In My World: The Iraq Speech By Frank J.
“I’m President Bush, and I approve this message.”
“You don’t have to say that before a speech,” remarked a reporter.
“Shut up!” Bush shouted, “This is my speech, and I can do what I want!” He looked at some index cards. “Now what did I want to say… Oh! We are doing good in Iraq. Many bad people are dying. Osama is a bad man and we will find him. There are many camels in Iraq. And… uh…” He shuffled through his index cards. “Oh yeah… and screw you stupid reporters. I will now open the floor for questions, but I would like to point out that I have one brick.” Bush held up a red brick. “I will throw it at the head of anyone whose question makes me mad. You may think I might not use it on you because your question isn’t maddening enough, but I remind you I’m quite impulsive. Who has the first question?”
“Would you like to apologize for anything involving 9/11 because… AHHH!”
“D@mn; there goes my only brick,” Bush sighed, “Next question.”
“Do you regret anything during your presidency?”
“No, and you suck,” Bush answered.
“Is there anything you think you should apologize for?”
“You’re all asking the same d@mn questions!” Bush exclaimed, “I don’t regret or apologize for anything.

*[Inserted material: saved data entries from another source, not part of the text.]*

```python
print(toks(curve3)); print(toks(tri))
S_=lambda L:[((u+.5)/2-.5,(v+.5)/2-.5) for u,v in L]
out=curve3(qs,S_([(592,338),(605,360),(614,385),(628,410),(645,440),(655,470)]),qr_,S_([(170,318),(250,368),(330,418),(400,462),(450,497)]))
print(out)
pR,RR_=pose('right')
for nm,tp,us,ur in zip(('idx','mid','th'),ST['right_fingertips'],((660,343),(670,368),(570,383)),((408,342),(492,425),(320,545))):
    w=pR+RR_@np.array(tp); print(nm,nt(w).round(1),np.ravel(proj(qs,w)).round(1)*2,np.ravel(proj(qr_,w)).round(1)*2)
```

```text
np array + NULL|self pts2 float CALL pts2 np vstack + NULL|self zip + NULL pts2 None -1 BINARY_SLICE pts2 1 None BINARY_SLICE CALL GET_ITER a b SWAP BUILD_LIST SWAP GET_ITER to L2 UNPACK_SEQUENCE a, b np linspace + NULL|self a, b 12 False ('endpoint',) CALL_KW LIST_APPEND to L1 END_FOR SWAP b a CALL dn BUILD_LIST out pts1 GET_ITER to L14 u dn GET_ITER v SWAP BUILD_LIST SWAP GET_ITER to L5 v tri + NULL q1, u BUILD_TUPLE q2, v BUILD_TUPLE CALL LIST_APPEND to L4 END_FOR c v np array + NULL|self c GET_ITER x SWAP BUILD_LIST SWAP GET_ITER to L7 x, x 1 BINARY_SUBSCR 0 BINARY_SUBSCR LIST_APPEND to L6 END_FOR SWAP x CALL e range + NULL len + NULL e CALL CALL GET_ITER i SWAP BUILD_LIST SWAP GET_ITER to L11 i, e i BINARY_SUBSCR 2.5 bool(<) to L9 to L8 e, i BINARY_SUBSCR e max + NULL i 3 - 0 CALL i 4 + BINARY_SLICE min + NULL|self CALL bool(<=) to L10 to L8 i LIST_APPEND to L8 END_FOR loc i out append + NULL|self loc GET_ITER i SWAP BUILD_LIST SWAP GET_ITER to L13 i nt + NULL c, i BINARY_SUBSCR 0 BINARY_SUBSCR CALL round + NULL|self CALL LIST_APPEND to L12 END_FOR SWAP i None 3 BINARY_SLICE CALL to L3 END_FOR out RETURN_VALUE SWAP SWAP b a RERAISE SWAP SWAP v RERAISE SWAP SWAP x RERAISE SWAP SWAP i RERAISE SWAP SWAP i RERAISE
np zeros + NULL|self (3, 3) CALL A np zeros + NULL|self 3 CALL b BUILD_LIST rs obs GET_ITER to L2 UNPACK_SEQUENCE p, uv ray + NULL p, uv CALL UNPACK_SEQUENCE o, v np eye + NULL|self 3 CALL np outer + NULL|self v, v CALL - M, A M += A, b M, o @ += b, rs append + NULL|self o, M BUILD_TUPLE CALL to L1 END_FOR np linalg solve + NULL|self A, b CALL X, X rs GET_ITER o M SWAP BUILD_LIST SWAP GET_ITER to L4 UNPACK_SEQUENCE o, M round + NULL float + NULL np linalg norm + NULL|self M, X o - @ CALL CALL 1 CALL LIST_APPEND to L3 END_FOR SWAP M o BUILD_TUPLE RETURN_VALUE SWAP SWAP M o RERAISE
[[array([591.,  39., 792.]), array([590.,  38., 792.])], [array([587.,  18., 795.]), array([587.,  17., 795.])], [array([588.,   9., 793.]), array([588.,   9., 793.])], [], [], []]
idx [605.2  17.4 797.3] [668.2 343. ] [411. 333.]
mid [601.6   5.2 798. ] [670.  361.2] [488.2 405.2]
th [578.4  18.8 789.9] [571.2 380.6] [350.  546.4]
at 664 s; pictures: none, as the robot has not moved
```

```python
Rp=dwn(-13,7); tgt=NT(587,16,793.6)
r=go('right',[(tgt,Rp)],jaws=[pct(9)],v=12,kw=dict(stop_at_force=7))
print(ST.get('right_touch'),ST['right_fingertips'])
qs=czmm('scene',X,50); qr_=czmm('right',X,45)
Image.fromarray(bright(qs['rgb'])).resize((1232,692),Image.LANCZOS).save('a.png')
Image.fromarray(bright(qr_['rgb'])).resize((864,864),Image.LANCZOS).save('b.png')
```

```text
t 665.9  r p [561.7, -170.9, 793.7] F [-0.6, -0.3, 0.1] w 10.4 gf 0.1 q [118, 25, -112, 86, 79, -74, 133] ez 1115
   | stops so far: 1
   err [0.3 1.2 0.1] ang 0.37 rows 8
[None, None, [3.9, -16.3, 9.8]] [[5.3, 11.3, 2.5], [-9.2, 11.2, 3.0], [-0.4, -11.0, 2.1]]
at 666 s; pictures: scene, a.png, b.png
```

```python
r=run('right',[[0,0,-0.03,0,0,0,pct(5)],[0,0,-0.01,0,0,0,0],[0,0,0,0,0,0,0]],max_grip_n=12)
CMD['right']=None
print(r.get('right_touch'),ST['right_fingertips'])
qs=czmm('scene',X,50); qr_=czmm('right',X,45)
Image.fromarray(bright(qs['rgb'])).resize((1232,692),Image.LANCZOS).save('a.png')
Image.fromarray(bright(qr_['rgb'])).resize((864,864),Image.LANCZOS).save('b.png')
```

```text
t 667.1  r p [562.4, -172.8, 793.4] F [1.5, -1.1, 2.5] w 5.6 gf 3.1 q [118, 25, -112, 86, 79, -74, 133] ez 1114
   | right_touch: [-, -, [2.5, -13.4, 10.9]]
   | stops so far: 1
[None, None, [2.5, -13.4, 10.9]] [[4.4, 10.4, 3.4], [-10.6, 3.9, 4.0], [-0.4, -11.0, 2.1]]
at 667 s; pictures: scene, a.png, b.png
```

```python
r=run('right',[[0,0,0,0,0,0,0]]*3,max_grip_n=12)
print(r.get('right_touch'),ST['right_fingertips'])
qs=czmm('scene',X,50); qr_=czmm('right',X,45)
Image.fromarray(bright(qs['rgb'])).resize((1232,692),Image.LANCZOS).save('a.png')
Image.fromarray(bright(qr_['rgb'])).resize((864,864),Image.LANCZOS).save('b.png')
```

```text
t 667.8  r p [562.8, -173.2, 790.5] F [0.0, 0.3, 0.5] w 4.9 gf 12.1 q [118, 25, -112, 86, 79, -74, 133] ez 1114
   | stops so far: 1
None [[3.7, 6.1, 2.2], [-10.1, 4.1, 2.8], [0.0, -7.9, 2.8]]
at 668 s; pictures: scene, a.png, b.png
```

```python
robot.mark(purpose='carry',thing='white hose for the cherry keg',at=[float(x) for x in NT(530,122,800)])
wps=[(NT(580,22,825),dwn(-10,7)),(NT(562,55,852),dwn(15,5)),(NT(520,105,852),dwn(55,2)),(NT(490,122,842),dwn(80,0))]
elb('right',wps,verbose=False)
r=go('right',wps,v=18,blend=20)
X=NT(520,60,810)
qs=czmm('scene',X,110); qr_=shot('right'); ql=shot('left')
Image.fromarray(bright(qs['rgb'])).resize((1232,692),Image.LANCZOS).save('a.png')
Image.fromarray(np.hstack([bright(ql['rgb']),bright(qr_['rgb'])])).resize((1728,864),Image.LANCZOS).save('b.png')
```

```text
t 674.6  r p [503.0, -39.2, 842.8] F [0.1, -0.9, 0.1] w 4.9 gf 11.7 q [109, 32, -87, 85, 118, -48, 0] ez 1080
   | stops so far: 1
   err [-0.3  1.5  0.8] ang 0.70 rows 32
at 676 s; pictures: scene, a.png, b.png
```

It was terrorists who crashed those planes on 9/11; not me! I only crashed two planes in my entire life, and never into buildings. And, after all the terrorist evil, I went and killed bad people, like a good president should. I regret nothing! Now does someone have some question that doesn’t involve apologizing or regretting?”
“What do you think of comparisons of Iraq to the quagmire in Vietnam?”
“That’s stupid,” Bush answered, “Anyone who thinks that is a complete retard… and I mean drooling on himself. Let’s look at the facts. Vietnam was a jungle. Iraq is a desert. There were Asian people in Vietnam. There are Arab people in Iraq. Oh, and one last thing: I’m going to win in Iraq! You hear that?” Bush shook his fist. “Bad people die when I’m president, and I don’t back down! You write that in your writing book thingies.”
“Our notepads?” suggested one reporter.
“Could one of you hand me back my brick?” Bush asked.
No one moved.
“You guys are useless! Ask your next stupid question.”
“Why are both you and Vice President Cheney going to testify before the 9/11 commission together?”
“Well… uh… er…” Bush stammered, “You see… I think Dick might answer that better.”
Cheney walked on to stage. “SHUT UP!” he shouted, threw a whiskey bottle at the reporters, and then walked off.
“Good ‘ole drunken Dick,” Bush chuckled, “Always straight and to the point. Anymore questions?”
“Is there anything you regret having done since 9/11?”
Bush groaned. “I regret not bringing more bricks.”